Ashley Johnson weighed 323 pounds. In a family of thin people, the temptation of food was everywhere.

"When I try to tell them, 'You're not helping,' they keep telling me that it's up to me to really have that willpower," she said during her appearance Sunday night on ABC's "Extreme Makeover: Weight Loss Edition."

But food was just one of the many issues weighing her down.

"This is a sad insecure person. This is so hard. I'm so ashamed of it," she said.

When trainer Chris Powell surprised Johnson on her 20th birthday, she was desperate for a fresh start.

Months of crushing workouts were just one challenge. Her family was another. There was junk food in the house.  And there were fights with her mother. It all affected Johnson's progress.

After six months, things had reached a boiling point.

"When she [Ashley] finally admitted that she is a compulsive eater, that she is a food addict, that is when her real healing began," Powell said today on "Good Morning America."  "But unfortunately she also realized that she can't change the people around her."

Johnson moved out of her house and in with a friend who offered to let her stay rent-free.

With that healthy distance between Johnson and her family, she was able to kick her weight loss into high gear.

A year later, she had undergone a profound transformation.

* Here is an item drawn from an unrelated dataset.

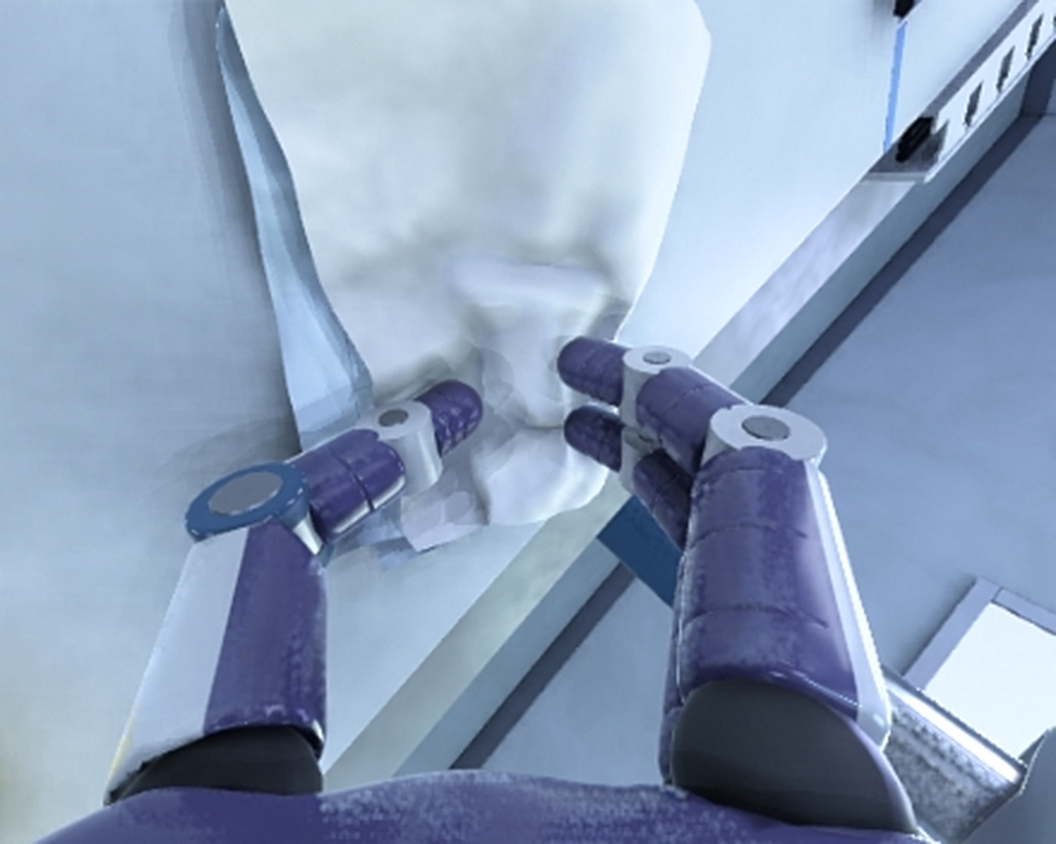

At her final weigh-in at the end of the show, Johnson had lost 156 pounds.

"She's doing great.  She's so happy right now," Powell said of Ashley today.

Ashley is continuing on her weight loss journey using tips from Powell that, he says, anyone can use on their own.

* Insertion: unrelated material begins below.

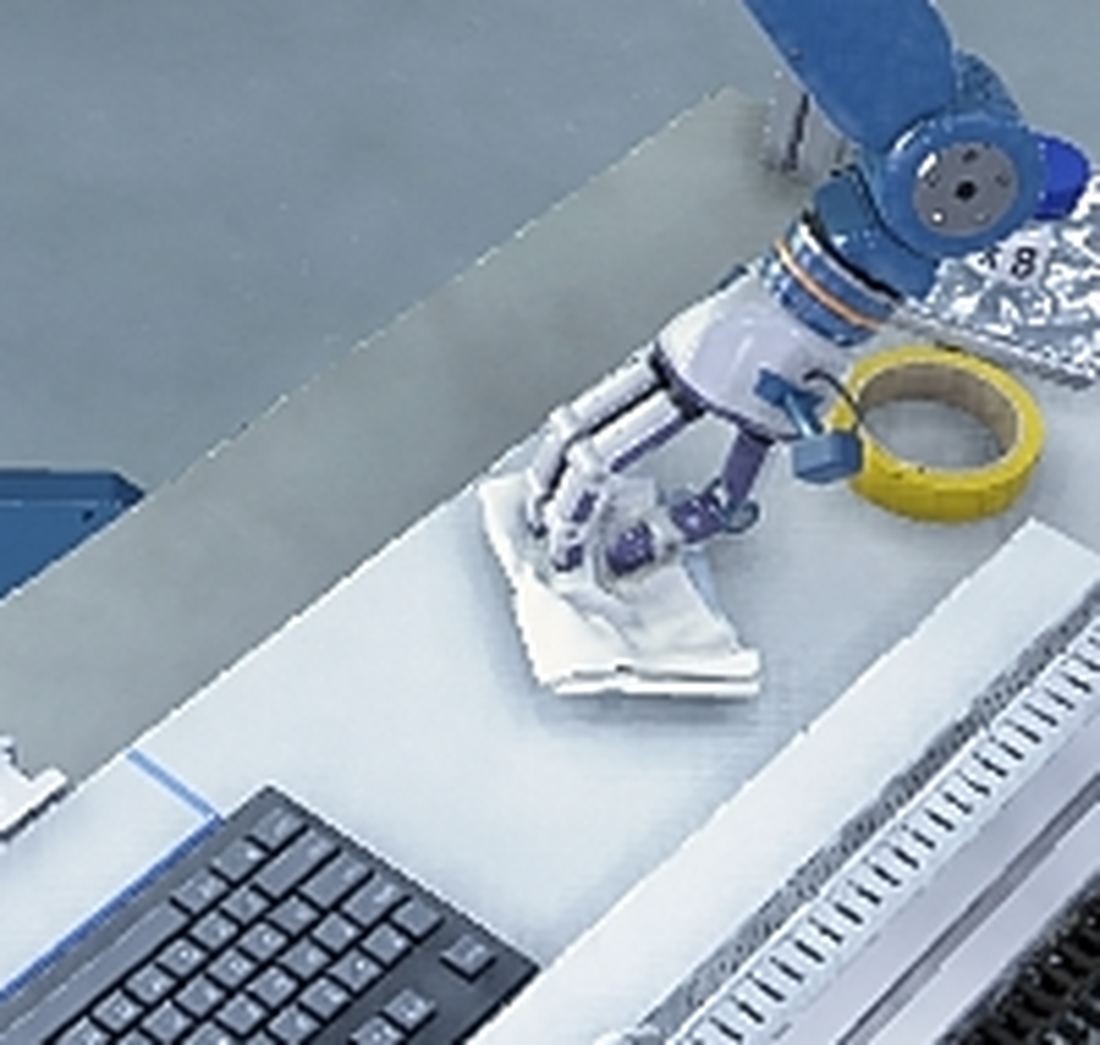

"The one thing I recommend for everyone is to find a fitness-minded community like a yoga group or a tennis club or a basketball league or walking groups," Powell said.

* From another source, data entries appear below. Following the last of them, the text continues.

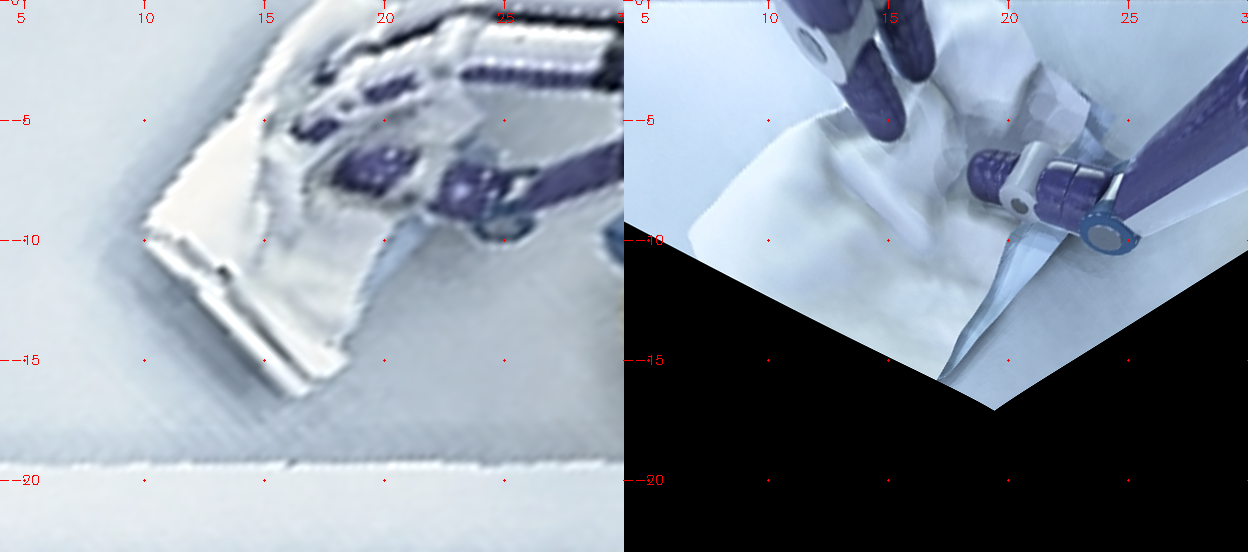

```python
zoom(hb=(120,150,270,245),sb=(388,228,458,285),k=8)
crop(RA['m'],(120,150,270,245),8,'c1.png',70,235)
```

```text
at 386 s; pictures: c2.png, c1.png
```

"They're everywhere," he said.   "A quick Google search will lead you to some kind of fitness group within a mile of your home."

Powell also recommends that people use a principle called F.I.T.T. - Frequency, Intensity, Time and Training - to ramp up their weight loss efforts.

"The basic rule we're talking about is that your body will adapt to everything that we do so after five or six of the same kind of workout your body begins to adapt," he said.  " If you want to get continued results and do extreme stuff like losing a lot of weight, you have to increase."

"I do this with all of my people," Powell said.  " Just constantly changing up things, that’s the F.I.T.T. principle. "

Powell suggests the following for the F.I.T.T. plan:

Frequency - Instead of exercising three days per week, bump it up to four days per week.

Intensity - Instead of walking at a 3.0 pace on the treadmill bump it up to a 3.5 or a 4.0.

Time - Instead of exercising for 30 minutes, bump it up to 35 minutes.

Type - Instead of running on a treadmill, go swimming or rowing or hiking or cycling.